Metabolism-based artificial organelles: From precise construction to smart theranostics.

Cellular metabolic dysregulation is a core driver of major diseases, including cancer, neurodegenerative disorders, and cardiovascular conditions. However, conventional interventions such as small-molecule drugs and gene editing are hampered by off-target effects, delivery challenges, and a lack of spatiotemporal precision, resulting in a failure to effectively reengineer pathological metabolic networks. Artificial organelles, constructed via a "bottom-up" bioinspired approach, represent a paradigm shift from systemic intervention to "metabolic system reconstruction," offering a revolutionary strategy to precisely mimic, repair, or augment specific metabolic functions at the subcellular level. Here, we systematically review recent advances in metabolism-based artificial organelles, from their precise construction to smart theranostic applications.
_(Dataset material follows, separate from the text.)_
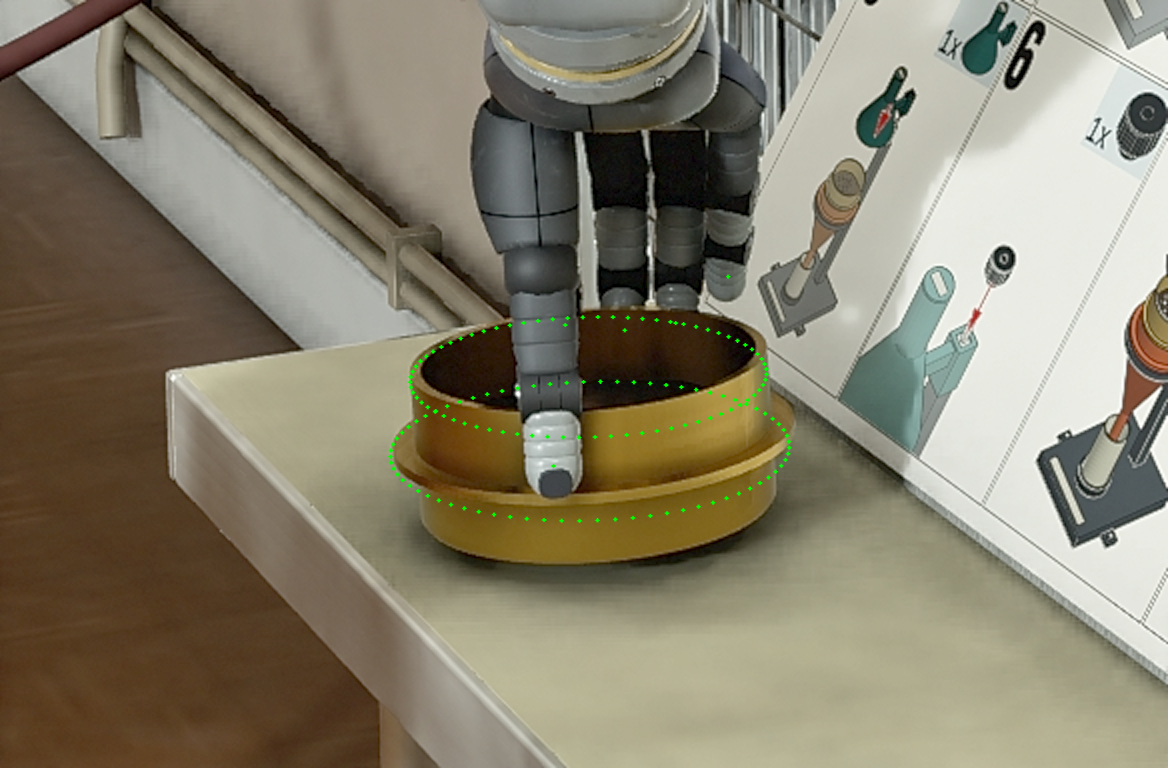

We first elaborate on the core construction strategies, including lipid and protein self-assembly, microfluidics, 3D bioprinting and biomembrane fusion for enabling dynamic interactions and content delivery, followed by a dissection of the design principles for modulating three metabolic pillars: (1) remodeling energy metabolism by mimicking mitochondrial function and regulating glycolysis; (2) controlling biosynthesis by emulating the endoplasmic reticulum (ER) and substance transport networks; and (3) reshaping redox homeostasis by mimicking peroxisomes through multienzyme cascades and intelligent responsive systems that precisely regulate signaling molecules such as reactive oxygen species (ROS). We link these functional designs to specific metabolic vulnerabilities in diseases and showcase applications in neurodegenerative disorders, cancer, cardiovascular diseases, and inflammatory conditions. Specific strategies include repairing damaged neurons through synergistic energy supplementation and antioxidation or inhibiting tumors via a combination of "starvation therapy" and pro-oxidative "gas therapy." Finally, we critically address the key challenges in biocompatibility, systemic complexity, delivery, and clinical translation and outline future perspectives toward intelligent, autonomous systems integrated with artificial intelligence (AI)-driven design and multiscale, "artificial tissue" constructs. This review aims to provide a theoretical framework and technological roadmap for designing the next generation of smart metabolic intervention tools.